Polands President Andrzej Duda opens a Polish-Ukrainian exhibition of photographs entitled Warsaw and Mariupol: Cities of Ruins, Cities of Struggle, Cities of Hope, in Warsaw on Monday, August 1, 2022.
Poland's President Andrzej Duda opens a Polish-Ukrainian exhibition of photographs entitled "Warsaw and Mariupol: Cities of Ruins, Cities of Struggle, Cities of Hope," in Warsaw on Monday, August 1, 2022. PAP/Radek Pietruszka

Held in Warsaw’s Piłsudskiego Square, the showcase is entitled Warsaw and Mariupol: Cities of Ruins, Cities of Struggle, Cities of Hope, Polish state news agency PAP reported. 

The photos on display show the destruction of Warsaw during World War II and the plight of Ukraine's MariupolBucha and Borodyanka during Russia’s ongoing invasion.  

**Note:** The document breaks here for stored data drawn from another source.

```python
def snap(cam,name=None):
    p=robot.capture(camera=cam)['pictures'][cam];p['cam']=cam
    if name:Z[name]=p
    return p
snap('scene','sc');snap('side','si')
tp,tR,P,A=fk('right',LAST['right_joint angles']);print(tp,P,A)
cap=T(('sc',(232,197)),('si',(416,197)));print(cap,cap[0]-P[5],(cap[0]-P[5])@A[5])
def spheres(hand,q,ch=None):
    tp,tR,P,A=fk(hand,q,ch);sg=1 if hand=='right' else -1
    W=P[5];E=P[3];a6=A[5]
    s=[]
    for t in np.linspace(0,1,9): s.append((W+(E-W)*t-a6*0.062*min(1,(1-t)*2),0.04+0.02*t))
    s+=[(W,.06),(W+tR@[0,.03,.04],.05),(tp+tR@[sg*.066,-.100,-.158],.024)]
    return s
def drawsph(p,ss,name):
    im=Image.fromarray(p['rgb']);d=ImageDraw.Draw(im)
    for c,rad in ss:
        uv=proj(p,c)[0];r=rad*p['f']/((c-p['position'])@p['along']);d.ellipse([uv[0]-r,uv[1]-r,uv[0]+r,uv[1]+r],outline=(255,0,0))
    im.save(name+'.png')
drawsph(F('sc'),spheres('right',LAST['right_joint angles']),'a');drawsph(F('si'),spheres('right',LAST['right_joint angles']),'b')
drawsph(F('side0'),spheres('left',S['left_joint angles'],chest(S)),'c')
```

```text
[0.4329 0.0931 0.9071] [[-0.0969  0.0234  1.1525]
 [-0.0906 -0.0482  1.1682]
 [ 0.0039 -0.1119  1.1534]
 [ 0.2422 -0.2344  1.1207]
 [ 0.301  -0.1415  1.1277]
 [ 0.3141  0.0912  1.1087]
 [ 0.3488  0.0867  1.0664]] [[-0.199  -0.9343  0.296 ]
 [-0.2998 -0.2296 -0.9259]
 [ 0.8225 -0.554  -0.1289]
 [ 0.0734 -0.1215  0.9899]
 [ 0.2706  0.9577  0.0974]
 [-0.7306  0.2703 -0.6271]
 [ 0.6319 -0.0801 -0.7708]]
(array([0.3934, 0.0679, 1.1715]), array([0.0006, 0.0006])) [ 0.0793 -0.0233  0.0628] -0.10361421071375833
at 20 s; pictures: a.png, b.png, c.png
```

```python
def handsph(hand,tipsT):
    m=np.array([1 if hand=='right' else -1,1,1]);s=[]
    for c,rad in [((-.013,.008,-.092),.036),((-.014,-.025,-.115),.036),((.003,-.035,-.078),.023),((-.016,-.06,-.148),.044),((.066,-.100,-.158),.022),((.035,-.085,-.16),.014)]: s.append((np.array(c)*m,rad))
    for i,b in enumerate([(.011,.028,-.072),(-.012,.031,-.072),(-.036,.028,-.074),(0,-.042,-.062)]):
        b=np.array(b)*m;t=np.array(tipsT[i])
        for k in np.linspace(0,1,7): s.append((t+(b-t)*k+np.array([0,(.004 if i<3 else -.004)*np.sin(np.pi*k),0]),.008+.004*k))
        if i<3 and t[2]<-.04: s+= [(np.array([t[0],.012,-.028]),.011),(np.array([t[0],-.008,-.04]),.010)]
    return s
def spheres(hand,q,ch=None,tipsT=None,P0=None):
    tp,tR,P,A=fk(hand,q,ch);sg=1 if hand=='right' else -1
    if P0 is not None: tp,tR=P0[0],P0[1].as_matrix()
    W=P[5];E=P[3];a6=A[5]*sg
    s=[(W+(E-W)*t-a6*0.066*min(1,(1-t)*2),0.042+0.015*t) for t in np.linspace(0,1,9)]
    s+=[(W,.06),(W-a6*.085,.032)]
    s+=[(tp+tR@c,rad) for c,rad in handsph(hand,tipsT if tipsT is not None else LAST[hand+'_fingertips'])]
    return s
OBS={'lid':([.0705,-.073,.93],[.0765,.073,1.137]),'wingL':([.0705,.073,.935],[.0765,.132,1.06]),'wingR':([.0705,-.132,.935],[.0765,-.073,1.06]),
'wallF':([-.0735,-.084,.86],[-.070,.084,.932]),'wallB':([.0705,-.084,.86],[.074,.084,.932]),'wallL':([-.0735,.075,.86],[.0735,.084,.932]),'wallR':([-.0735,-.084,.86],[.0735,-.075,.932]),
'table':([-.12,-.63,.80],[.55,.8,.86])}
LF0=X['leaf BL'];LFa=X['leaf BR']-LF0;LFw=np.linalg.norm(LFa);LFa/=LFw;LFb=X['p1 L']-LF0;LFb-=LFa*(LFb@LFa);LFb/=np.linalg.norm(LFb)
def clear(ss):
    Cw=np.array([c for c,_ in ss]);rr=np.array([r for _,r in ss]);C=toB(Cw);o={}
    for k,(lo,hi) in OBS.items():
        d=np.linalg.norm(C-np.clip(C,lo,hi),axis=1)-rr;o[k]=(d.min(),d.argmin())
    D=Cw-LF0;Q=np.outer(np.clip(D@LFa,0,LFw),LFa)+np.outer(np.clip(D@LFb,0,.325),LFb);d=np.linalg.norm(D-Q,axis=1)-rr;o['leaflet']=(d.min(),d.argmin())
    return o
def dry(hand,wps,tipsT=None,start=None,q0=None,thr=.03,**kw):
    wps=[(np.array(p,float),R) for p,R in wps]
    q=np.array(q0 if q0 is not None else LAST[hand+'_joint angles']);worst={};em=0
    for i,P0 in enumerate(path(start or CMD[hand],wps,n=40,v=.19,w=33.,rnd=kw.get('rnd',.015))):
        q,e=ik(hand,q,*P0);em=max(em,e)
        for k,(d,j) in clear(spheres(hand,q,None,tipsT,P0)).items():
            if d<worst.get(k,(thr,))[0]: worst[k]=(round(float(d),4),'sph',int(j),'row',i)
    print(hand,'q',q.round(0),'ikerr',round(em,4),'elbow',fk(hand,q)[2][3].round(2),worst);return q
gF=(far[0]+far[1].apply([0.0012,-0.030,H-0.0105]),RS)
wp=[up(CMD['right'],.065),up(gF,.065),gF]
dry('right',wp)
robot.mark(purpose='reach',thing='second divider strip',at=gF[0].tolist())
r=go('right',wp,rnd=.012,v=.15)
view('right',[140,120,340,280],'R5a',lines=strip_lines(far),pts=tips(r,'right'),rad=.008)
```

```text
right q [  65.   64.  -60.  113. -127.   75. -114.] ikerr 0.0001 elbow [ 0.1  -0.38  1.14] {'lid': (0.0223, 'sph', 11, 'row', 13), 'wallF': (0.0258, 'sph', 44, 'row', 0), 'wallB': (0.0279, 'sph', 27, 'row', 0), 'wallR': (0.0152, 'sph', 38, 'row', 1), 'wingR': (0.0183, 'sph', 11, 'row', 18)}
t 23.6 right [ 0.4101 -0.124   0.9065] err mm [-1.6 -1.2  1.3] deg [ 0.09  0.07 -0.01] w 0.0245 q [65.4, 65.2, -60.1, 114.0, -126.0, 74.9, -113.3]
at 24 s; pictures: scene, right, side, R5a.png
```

'How similar are those photographs?'

As he opened the exhibition, Polish President Andrzej Duda said: “How similar are those photographs? How identical is the bestiality of those who kill, demolish and destroy the lives of innocent people?”

Duda added: “These photographs are disturbing, some of them very much so, but they reflect the disturbing reality of Warsaw during World War II, especially during the 1944 Warsaw Uprising, when fighting was under way here and when the Germans were ruthlessly killing civilian residents in the Polish capital.” 

He reflected: “And sadly today’s Russian invasion of Ukraine is similarly ruthless.”

Duda thanked Poles for helping Ukrainians amid the Russian invasion.

He vowed that those responsible for civilian massacres “must be held to account," adding that "it’s a duty for the civilised world.”

Warning to future generations

“It’s important to show the past and present as they are,” Duda also said. “They should serve as a warning to young people and to future generations.”

Meanwhile, Polish deputy lower-house Speaker Małgorzata Gosiewska told reporters that the exhibition was intended to "move the hearts of the people of Warsaw."

She added that the photographs proved that German totalitarianism and Russian imperialism “are similarly evil.”  

The showcase in the Polish capital was unveiled on the 78th anniversary of the outbreak of the 1944 Warsaw Uprising.     

Monday was also day 159 of the Russian invasion of Ukraine.